Kemenkeu Ringankan Penyelesaian Piutang Negara saat Pandemi
- Kemenkeu.go.id
VIVA – Pemerintah menerapkan kebijakan keringanan penyelesaian piutang negara selama Pandemi COVID-19. Kebijakan ini diinisiasi Direktorat Jenderal Kekayaan Negara (DJKN) Kementerian Keuangan.
Pemberian keringanan penyelesaian piutang ini ditetapkan dalam Peraturan Menteri Keuangan (PMK) Nomor 15/PMK.06/2021 yang berlaku sejak 9 Desember 2020. Kebijakan ini dinamakan Crash Program.
Direktur Jenderal Kekayaan Negara Isa Rachmatarwata menjelaskan, kebijakan ini merupakan bentuk terobosan pemerintah untuk membantu mempermudah mereka yang memiliki komitmen membayar utangnya ke pemerintah.
"Kita ingin membantu mereka yang punya itikad baik untuk selesaikan kewajibannya tapi karena kendala pandemi COVID yang membuat mereka mengalami kesulitan," tegas dia, Jumat, 26 Februari 2021.
Baca juga: Jejak Tan Kian, Bos Pacific Place yang Dibidik di Kasus Asabri
Adapun jenis Crash Program ini berupa keringanan dan moratorium.

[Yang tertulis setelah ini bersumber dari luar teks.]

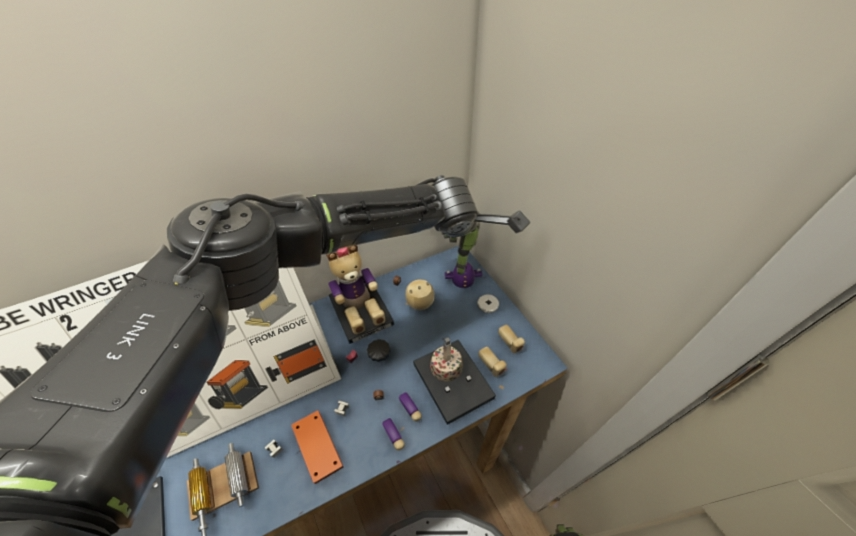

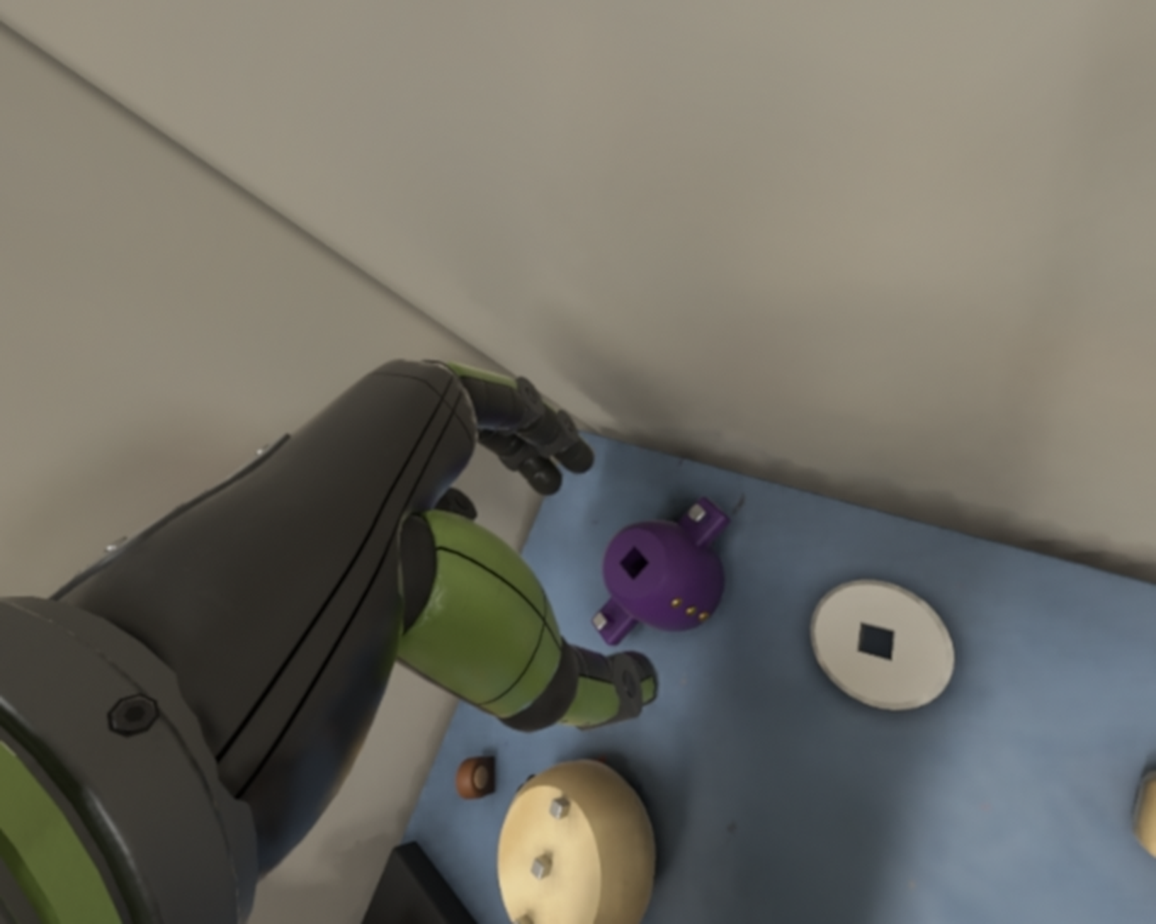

Objek yang bisa mendapat keringanan berupa debitur UMKM sampai dengan Rp5 miliar serta debitur KPR sederhana dan sangat sederhana.
Selain itu juga terhadap debitur selain UMKM dan KPR sampai dengan Rp1 miliar serta mereka-mereka yang piutangnya sudah diserahkan pengurusannya kepada PUPN paling lambat 31 Desember 2020.
"Kita akan coba berikan solusi alternatif supaya mereka bisa selesaikan kewajibannya dan mulai kegiatan baru dengan hati yang lebih tenang pikiran lebih jernih untuk bisa cari pembiayaan baru," tutur dia.
Sebagai pengecualian, piutang yang tidak mendapat keringanan diantaranya piutang tuntutan ganti rugi, piutang yang berasal dari bank dalam likuidasi, piutang ikatan dinas serta yang dengan jaminan berupa asuransi, surety bond atau bank garansi.
Bagi piutang yang didukung barang jaminan berupa tanah bangunan mendapat keringanan bunga denda dan ongkos sebesar 100 persen dengan pokok utang mencapai 35 persen.
Ini akan mendapat tambahan keringanan pokok 50 persen jika para pemilih utang negara mampu membayarkan kewajibannya lebih cepat sampai dengan Juni, 30 persen Juli-September dan 20 persen Oktober-Desember.
Sedangkan yang tidak didukung barang jaminan berupa tanah bangunan diberikan keringanan bunga, denda dan ongkos sebesar 100 persen dan pokok utang 60 persen dengan besaran tambahan seperti sebelumnya.
Adapun yang diberikan keringanan dalam bentuk moratorium, ditegaskannya berupa tidak adanya penagihan utang mereka terhadap negara sampai dengan status kebencanaan COVID-19 dicabut pemerintah.